Nearly 30 years later, she’s starring in her first horror film in “The Golem,” which dropped last month on Youtube, Google Play, and Vudu. Furstenberg, who has won an Israeli Oscar and starred on Broadway, is scary good in this film by Epic Pictures. She plays Hanna, a woman who struggles to give birth and protect her fellow Jews from men who want to kill them because they believe they’ve cursed them with a plague. Like the historical story goes, she then creates a golem, or monster of sorts, out of the dirt. But it turns out to have a different set of responses than she anticipated — namely, havoc.

Directed by Doron and Yoav Paz, the film is in English and has some violent scenes. Her husband, Benjamin, is played by Ishai Golan, who starred in the popular Israeli TV show, “Prisoners of War.” Furstenberg said the shooting conditions were not easy and in a way, they felt like prisoners of Mother Nature.

“It happened to be one of the coldest summers in Ukranian history,” she said. “It was below freezing and we were doing night shoots with tons of wet sticky blood all over our bodies. It was really hard core. You’re in the middle of nowhere.”

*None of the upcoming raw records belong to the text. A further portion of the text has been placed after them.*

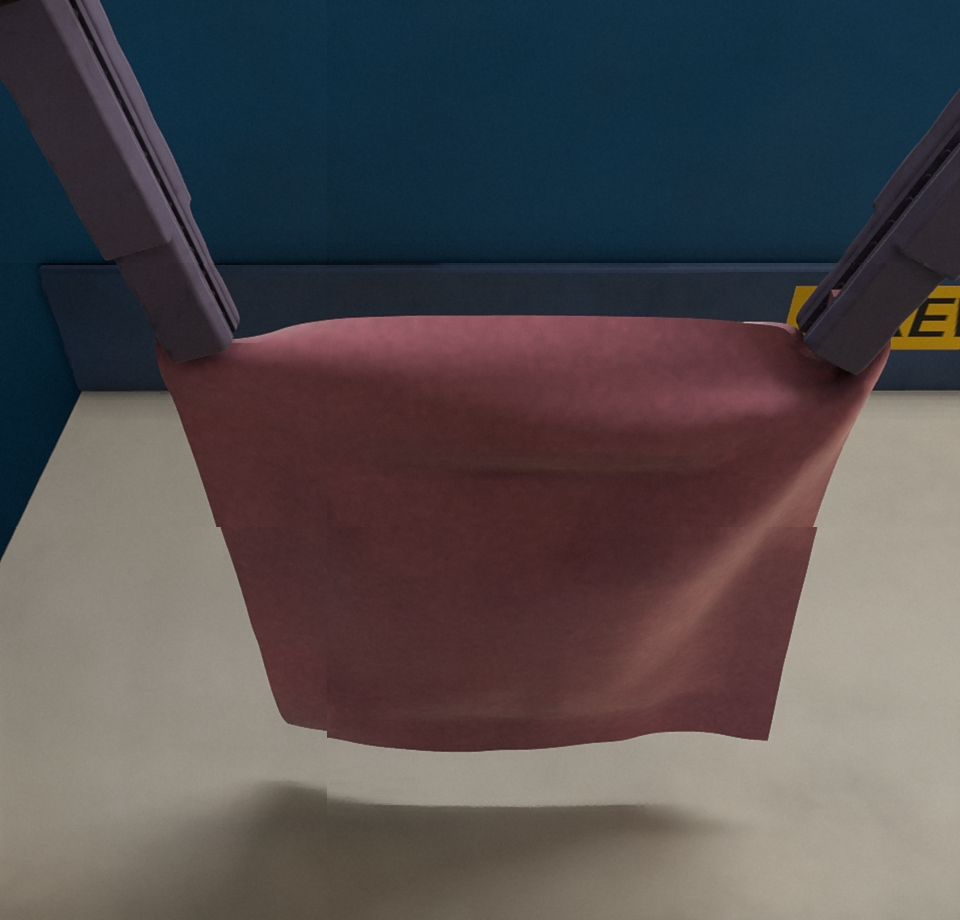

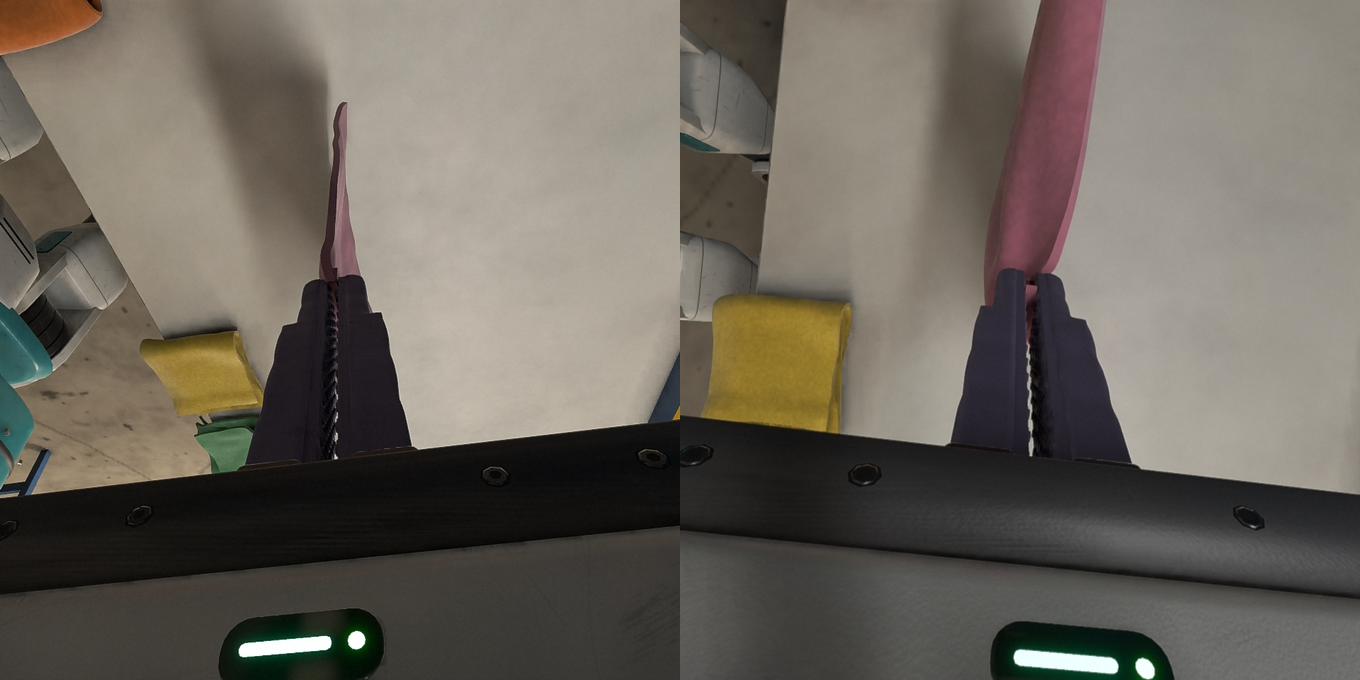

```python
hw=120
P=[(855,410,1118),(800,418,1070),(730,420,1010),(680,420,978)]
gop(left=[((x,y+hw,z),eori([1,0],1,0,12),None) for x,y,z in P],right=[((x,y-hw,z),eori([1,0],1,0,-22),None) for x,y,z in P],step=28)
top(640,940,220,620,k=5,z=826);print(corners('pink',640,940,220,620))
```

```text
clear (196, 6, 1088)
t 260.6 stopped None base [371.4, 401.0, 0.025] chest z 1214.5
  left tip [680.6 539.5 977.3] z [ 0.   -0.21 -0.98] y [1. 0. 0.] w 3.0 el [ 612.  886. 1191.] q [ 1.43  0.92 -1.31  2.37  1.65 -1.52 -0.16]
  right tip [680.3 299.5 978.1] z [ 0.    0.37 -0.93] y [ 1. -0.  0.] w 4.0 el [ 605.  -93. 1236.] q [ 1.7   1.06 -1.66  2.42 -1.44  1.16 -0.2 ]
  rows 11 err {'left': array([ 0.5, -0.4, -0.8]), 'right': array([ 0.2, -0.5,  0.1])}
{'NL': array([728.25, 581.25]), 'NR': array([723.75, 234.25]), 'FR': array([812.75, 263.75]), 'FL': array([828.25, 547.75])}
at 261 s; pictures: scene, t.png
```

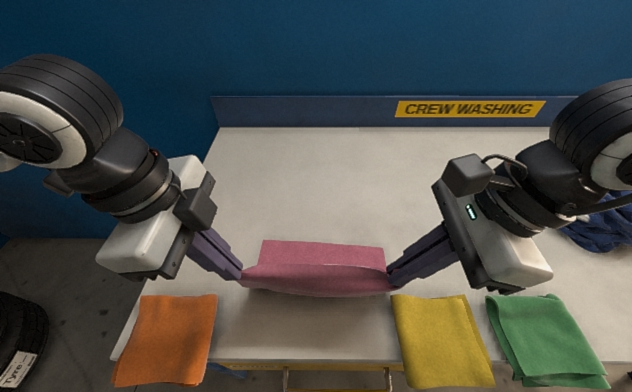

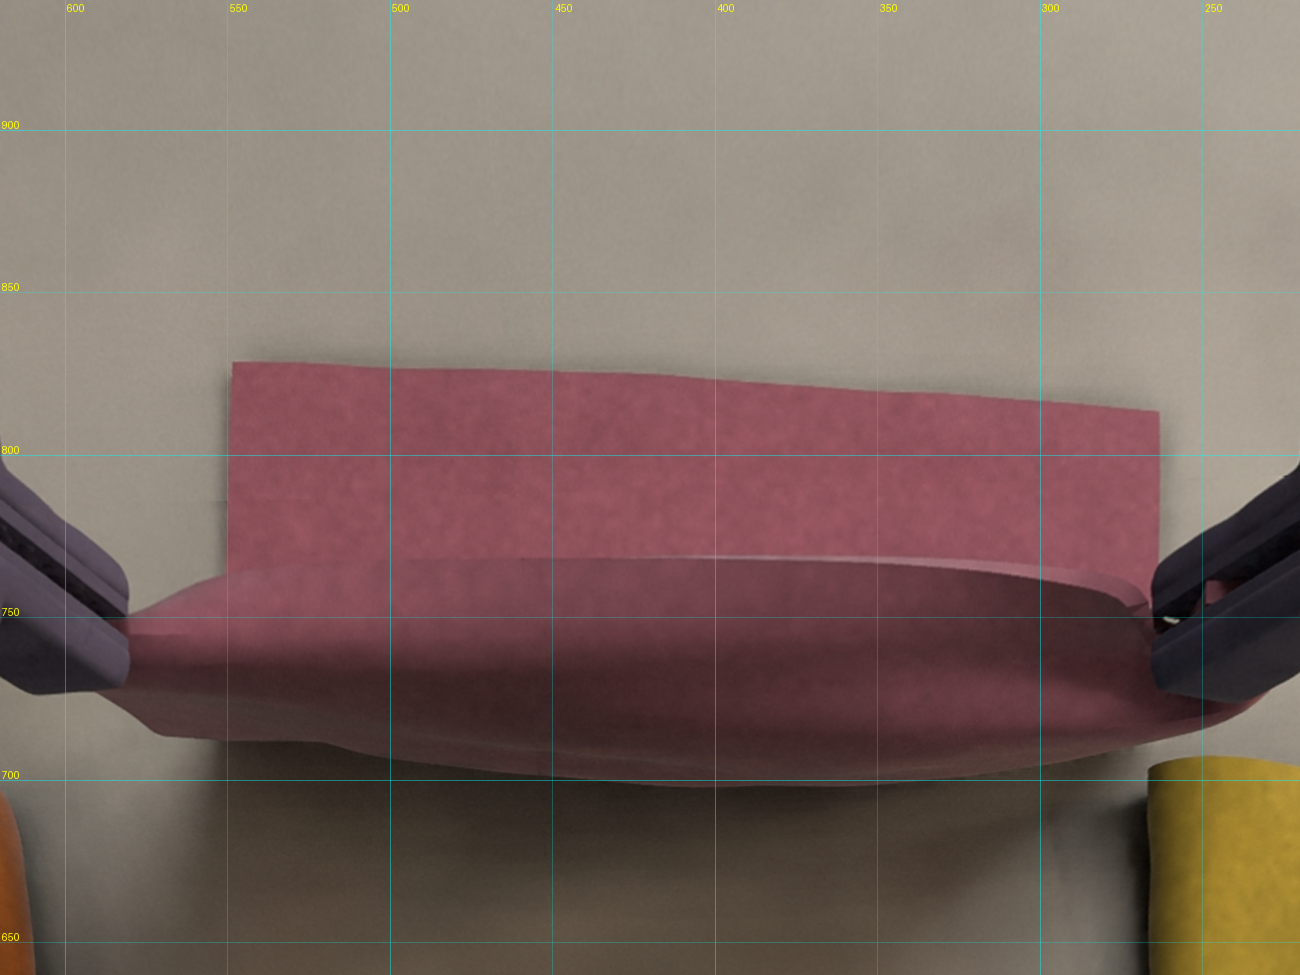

A one scene was especially tough, she said. (Warning: Spoilers ahead!)

“When I was hung, that was probably the scariest thing,” she said. “I have a fear of heights. I had to be hung way up high and then dropped. That scared me.”

The actress considers herself both American and Israeli. She grew up in New York but would begin her acting career in Israel. She said she remembers the day her life changed.

“One day when I was 15, I walked into my living room and I saw my parents crying in front of the television,” she said. “They were watching the Oslo agreement and said we are taking you out of LaGuardia High School For Performing Arts and we are taking you to Israel because there is going to be peace and they couldn’t have been more wrong. We got there right before Rabin was shot and it all went to hell.”

Furstenberg won the Israeli Academy Award for Best Supporting Actress in 2004 for her role as Tami in Joseph Cedar’s “Campfire.”

She also starred opposite Gael Garcia Bernal in the film “The Loneliest Planet.” In 2014, she made her Broadway debut playing Fraulein Kost opposite Alan Cumming and Emma Stone in “Cabaret.”

“It was a dream come true and it’s my favorite musical of all time,” she said of the play.

Her mother Brynie, plays her character’s mother, Perla in “The Golem.” It’s the first time they got to be in a movie together.

“That was cool but it was also hard at times,” she said. “But we didn’t have to do much to have that connection between us. Thankfully, we’re very close.”

She currently stars as an investigator named Anat in the Israeli show “Asylum City” about government corruption and African refugees in southern Tel Aviv.

As for “The Golem” she said it brings her back to her childhood.

“It was one of the most fun projects,” she said. “Acting in something like this brings you back to the love of playfulness and makes you feel like a kid again.”